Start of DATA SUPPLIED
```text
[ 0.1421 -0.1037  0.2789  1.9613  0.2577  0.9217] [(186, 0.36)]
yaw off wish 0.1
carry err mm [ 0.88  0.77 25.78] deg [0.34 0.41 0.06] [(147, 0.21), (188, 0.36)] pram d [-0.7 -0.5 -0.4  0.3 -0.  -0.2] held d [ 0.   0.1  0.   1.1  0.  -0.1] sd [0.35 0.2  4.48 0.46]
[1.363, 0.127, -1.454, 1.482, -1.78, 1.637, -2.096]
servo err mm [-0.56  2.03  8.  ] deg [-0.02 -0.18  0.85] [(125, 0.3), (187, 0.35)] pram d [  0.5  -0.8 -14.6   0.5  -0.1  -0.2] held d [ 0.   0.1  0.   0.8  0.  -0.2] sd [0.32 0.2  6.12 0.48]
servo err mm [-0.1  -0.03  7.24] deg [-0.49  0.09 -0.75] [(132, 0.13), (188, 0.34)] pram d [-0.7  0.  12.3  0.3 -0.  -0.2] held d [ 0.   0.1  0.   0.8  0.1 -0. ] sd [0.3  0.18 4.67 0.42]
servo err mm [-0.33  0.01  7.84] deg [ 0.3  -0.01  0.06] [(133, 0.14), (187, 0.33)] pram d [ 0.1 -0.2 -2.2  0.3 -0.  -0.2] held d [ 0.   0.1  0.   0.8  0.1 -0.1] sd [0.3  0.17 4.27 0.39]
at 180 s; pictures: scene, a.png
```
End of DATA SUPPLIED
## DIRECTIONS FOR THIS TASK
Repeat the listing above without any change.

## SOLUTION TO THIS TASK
```text
[ 0.1421 -0.1037  0.2789  1.9613  0.2577  0.9217] [(186, 0.36)]
yaw off wish 0.1
carry err mm [ 0.88  0.77 25.78] deg [0.34 0.41 0.06] [(147, 0.21), (188, 0.36)] pram d [-0.7 -0.5 -0.4  0.3 -0.  -0.2] held d [ 0.   0.1  0.   1.1  0.  -0.1] sd [0.35 0.2  4.48 0.46]
[1.363, 0.127, -1.454, 1.482, -1.78, 1.637, -2.096]
servo err mm [-0.56  2.03  8.  ] deg [-0.02 -0.18  0.85] [(125, 0.3), (187, 0.35)] pram d [  0.5  -0.8 -14.6   0.5  -0.1  -0.2] held d [ 0.   0.1  0.   0.8  0.  -0.2] sd [0.32 0.2  6.12 0.48]
servo err mm [-0.1  -0.03  7.24] deg [-0.49  0.09 -0.75] [(132, 0.13), (188, 0.34)] pram d [-0.7  0.  12.3  0.3 -0.  -0.2] held d [ 0.   0.1  0.   0.8  0.1 -0. ] sd [0.3  0.18 4.67 0.42]
servo err mm [-0.33  0.01  7.84] deg [ 0.3  -0.01  0.06] [(133, 0.14), (187, 0.33)] pram d [ 0.1 -0.2 -2.2  0.3 -0.  -0.2] held d [ 0.   0.1  0.   0.8  0.1 -0.1] sd [0.3  0.17 4.27 0.39]
at 180 s; pictures: scene, a.png
```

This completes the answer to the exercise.